Nilai tukar rupiah terhadap dolar Amerika Serikat kembali mengalami tekanan pada perdagangan Kamis (4/6) pagi. Mata uang Indonesia tercatat melemah sekitar 0,27 persen hingga berada di level Rp18.015 per dolar AS, menjadikannya salah satu posisi terlemah dalam beberapa waktu terakhir.
Pelemahan ini juga menempatkan rupiah di sekitar ambang psikologis penting Rp18.000 per dolar AS. Level tersebut sering menjadi perhatian pelaku pasar karena mencerminkan sentimen investor terhadap kondisi ekonomi domestik maupun perkembangan ekonomi global yang sedang berlangsung.
Menurut analis mata uang dari Doo Financial Futures, Lukman Leong, tekanan terhadap rupiah dipengaruhi oleh kombinasi faktor eksternal dan domestik. Ia menilai meningkatnya ketidakpastian global menjadi salah satu faktor utama yang mendorong penguatan dolar AS terhadap berbagai mata uang negara berkembang, termasuk rupiah.

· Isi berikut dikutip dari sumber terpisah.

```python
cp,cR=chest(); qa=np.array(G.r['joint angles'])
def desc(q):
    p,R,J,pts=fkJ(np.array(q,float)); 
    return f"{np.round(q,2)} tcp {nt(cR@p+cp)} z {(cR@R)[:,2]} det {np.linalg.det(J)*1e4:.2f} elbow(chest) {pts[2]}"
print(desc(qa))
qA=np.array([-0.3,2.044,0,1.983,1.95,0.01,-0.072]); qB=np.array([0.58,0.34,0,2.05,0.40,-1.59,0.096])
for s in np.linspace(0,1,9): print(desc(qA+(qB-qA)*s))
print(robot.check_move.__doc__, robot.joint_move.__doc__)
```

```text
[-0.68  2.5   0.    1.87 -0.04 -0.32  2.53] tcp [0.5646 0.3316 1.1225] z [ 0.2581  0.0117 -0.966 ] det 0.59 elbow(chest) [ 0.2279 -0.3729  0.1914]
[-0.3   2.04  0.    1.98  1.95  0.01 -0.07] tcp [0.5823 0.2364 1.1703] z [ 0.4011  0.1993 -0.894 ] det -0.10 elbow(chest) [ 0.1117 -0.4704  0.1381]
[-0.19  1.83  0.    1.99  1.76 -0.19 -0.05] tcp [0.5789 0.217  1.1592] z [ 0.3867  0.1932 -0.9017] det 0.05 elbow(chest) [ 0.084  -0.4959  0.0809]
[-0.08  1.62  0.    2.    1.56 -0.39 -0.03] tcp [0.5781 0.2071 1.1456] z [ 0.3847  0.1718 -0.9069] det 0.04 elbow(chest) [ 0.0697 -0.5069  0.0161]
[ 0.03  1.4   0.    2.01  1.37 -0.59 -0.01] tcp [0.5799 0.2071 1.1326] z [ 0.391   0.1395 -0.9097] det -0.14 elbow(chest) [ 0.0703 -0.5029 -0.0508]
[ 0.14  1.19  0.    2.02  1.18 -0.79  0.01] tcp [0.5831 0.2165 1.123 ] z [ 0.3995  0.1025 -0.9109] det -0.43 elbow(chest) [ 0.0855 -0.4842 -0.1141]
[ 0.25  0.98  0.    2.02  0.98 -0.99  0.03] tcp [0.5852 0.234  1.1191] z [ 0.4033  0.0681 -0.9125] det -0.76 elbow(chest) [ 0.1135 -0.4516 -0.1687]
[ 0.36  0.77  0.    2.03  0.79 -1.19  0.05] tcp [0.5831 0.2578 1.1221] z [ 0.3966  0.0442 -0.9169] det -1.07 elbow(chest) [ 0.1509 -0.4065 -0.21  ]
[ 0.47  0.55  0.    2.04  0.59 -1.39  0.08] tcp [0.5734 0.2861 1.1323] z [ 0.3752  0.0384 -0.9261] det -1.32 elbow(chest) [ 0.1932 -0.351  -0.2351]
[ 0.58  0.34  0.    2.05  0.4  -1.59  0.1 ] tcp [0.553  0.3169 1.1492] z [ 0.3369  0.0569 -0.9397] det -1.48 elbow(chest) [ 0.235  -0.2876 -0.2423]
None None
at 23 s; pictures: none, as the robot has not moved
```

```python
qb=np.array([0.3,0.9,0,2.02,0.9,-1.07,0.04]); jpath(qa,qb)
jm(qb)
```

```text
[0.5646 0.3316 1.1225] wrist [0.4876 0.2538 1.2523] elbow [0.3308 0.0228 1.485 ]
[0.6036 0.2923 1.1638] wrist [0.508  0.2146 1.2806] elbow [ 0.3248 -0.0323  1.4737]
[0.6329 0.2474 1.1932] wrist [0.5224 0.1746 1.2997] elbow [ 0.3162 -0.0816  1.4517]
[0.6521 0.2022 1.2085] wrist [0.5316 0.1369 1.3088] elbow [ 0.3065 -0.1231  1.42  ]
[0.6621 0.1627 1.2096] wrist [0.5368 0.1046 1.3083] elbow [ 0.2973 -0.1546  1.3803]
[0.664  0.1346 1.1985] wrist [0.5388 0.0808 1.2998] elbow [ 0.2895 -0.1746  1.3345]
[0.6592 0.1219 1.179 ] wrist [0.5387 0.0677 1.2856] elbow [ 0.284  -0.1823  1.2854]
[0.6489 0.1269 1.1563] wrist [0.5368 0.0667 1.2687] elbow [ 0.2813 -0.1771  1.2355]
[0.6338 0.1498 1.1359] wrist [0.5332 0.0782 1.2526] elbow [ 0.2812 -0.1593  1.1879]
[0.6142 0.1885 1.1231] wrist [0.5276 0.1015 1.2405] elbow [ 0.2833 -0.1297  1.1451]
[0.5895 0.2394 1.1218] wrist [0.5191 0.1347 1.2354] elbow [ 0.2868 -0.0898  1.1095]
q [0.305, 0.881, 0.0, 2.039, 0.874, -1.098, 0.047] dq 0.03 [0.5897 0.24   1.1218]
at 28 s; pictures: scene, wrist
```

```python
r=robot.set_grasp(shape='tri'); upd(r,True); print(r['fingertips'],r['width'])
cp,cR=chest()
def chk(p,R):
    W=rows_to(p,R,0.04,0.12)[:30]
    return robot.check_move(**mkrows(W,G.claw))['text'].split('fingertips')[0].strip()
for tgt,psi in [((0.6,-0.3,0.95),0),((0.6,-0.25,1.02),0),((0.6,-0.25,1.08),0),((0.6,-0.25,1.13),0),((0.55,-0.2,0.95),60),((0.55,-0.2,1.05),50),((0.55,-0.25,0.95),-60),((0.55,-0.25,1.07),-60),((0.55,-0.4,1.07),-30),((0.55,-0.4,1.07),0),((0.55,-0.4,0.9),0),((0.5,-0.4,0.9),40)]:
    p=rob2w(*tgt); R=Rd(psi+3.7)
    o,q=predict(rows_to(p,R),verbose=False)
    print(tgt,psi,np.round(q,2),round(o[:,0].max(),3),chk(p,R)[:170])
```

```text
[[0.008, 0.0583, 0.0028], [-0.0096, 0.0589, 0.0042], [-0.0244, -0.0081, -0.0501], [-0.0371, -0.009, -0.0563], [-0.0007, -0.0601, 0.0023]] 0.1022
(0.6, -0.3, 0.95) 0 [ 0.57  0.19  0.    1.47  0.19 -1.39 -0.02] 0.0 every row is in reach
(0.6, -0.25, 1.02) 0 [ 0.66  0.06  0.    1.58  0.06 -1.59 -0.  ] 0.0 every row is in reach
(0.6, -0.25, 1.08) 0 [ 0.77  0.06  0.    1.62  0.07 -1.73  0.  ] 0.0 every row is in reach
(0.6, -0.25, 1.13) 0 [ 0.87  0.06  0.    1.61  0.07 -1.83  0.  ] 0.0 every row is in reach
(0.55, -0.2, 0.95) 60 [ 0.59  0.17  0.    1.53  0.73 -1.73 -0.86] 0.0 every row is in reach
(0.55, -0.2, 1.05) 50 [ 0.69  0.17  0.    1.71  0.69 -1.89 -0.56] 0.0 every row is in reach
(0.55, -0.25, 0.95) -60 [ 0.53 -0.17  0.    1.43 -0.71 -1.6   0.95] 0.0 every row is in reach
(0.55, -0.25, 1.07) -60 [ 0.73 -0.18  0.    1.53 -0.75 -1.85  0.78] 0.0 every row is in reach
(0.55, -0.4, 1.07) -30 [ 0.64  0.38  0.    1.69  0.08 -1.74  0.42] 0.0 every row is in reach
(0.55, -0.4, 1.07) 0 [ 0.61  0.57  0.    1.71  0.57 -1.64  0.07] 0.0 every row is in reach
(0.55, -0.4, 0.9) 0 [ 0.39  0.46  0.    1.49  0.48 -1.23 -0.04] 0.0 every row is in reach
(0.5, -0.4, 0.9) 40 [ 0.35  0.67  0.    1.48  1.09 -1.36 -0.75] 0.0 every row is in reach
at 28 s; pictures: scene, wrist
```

Selain faktor global, sentimen domestik yang dinilai belum sepenuhnya kondusif turut memberikan tekanan tambahan terhadap pergerakan rupiah. Investor cenderung lebih berhati-hati dalam menempatkan dana mereka ketika menghadapi kondisi pasar yang penuh ketidakpastian, sehingga permintaan terhadap aset berdenominasi dolar meningkat.
Pelaku pasar kini akan mencermati langkah-langkah stabilisasi yang dilakukan oleh Bank Indonesia serta perkembangan ekonomi global dalam beberapa waktu ke depan. Stabilitas nilai tukar rupiah menjadi salah satu faktor penting dalam menjaga kepercayaan investor, kestabilan harga, dan momentum pertumbuhan ekonomi nasional.